In 2003, prosecutors asked a jury for death against Jose Denis, a former Florida State University student accused of fatally shooting a cocaine dealer, point blank in the head, during a drug rip-off in a Hialeah motel room. But jurors, unsure if he was the one who pulled the trigger, unanimously sentenced him to life in prison instead.

U.S. District Judge Federico Moreno was not pleased with the jurors' decision and said he would have imposed death. But federal law prohibits a judge from overruling a jury.

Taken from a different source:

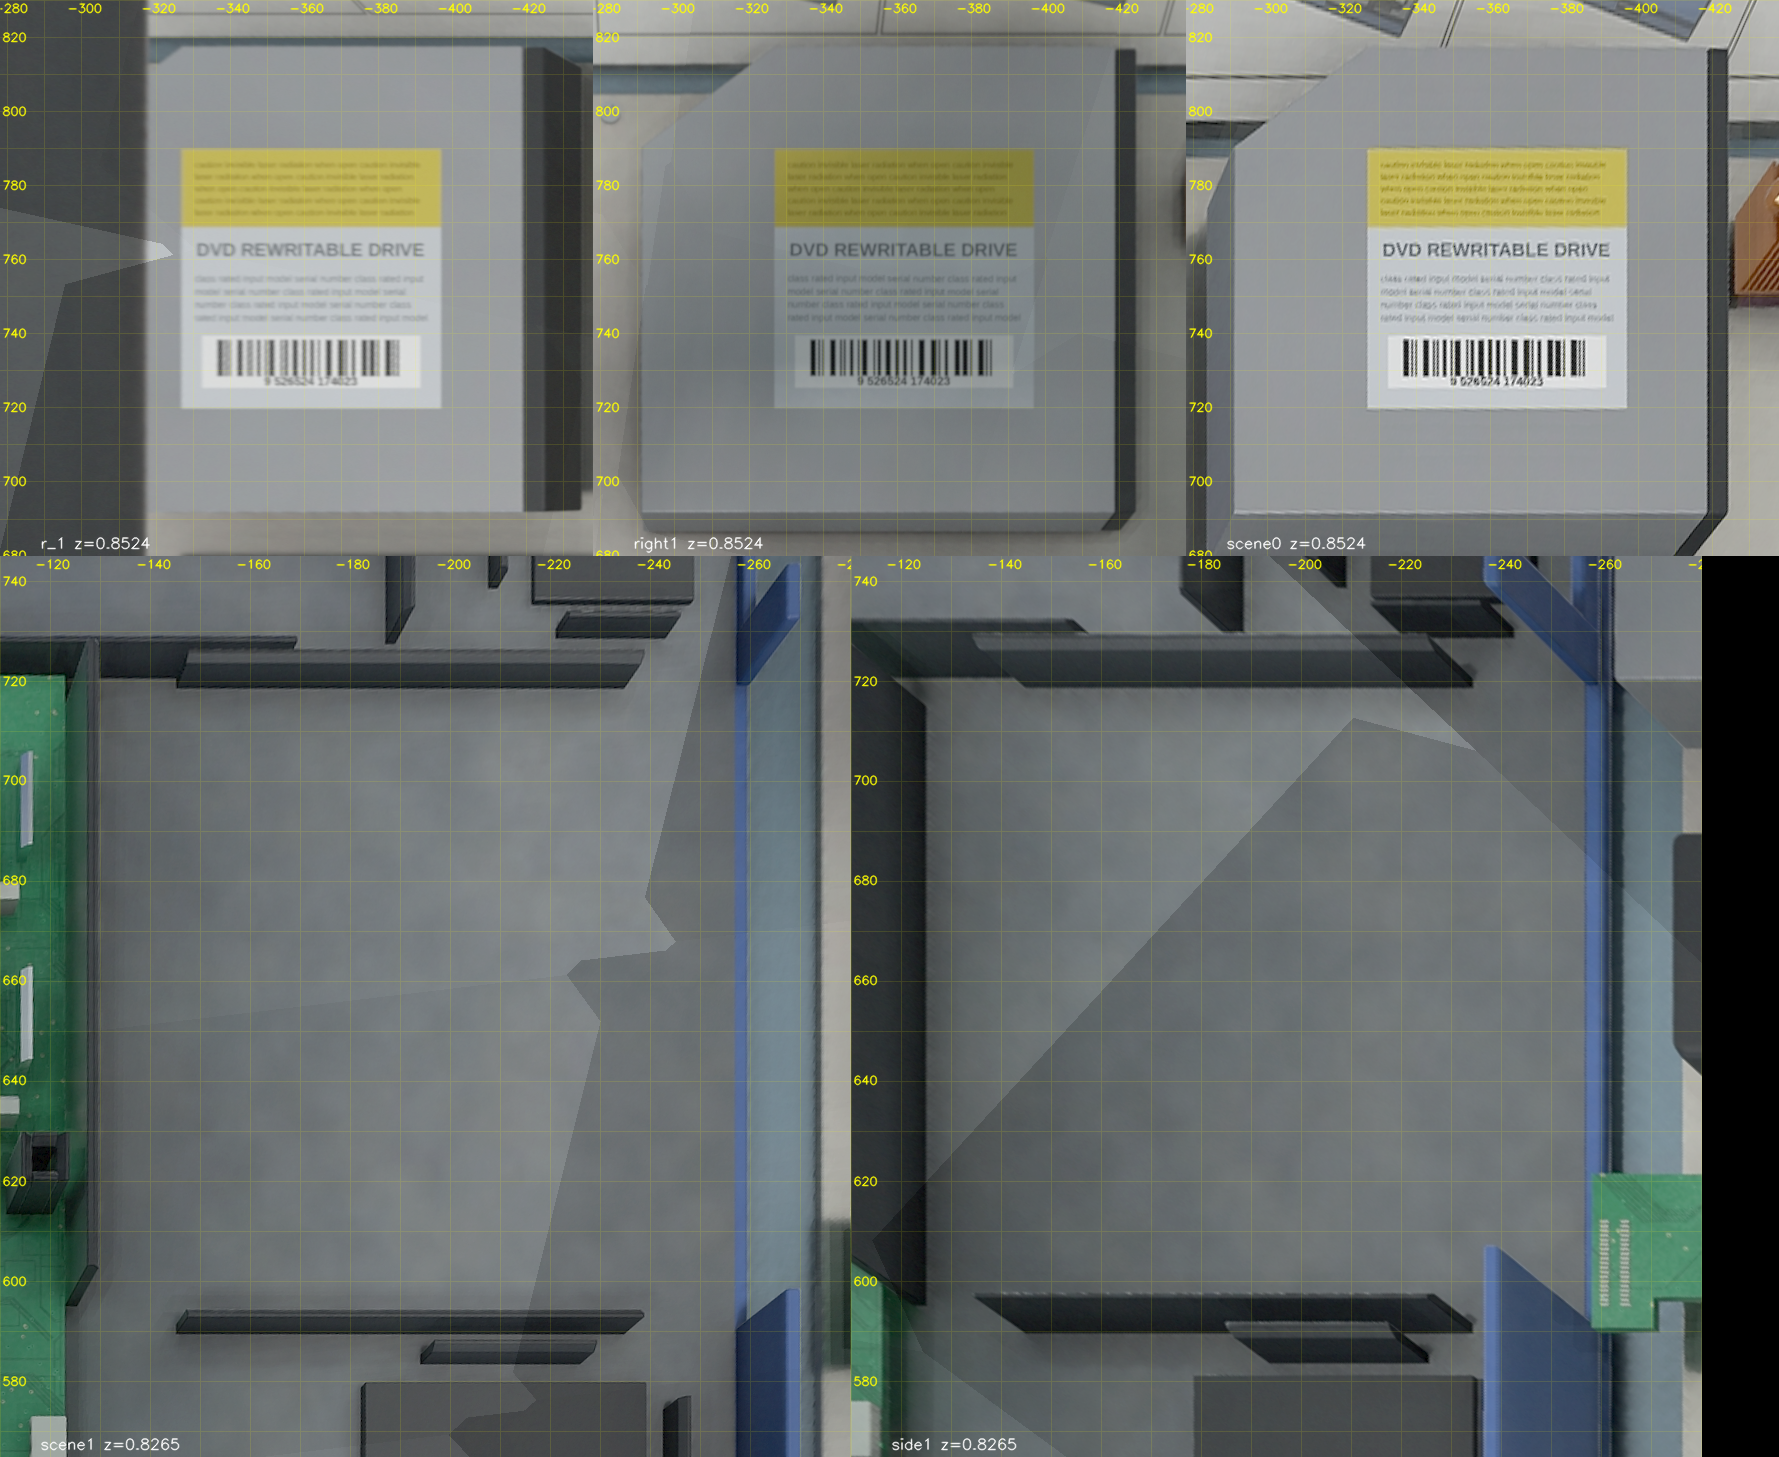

In another high-profile case in 2007, federal prosecutors filed notice of charging the death penalty against two men who shot and killed the four-person crew of the Joe Cool charter boat, dumping their bodies overboard on the high seas. But ultimately, the attorney general did not authorize the death penalty. One defendant struck a plea deal before trial, resulting in life imprisonment. The other went to trial and was convicted, then sentenced to life.

Only one Florida federal case has resulted in the death penalty being meted out since the U.S. government reinstated the punishment 30 years ago. The defendants, Daniel Troya and Ricardo Sanchez Jr., are now on federal Death Row for the 2006 slaying of a family, including two children, on the side of the Florida Turnpike in Palm Beach County.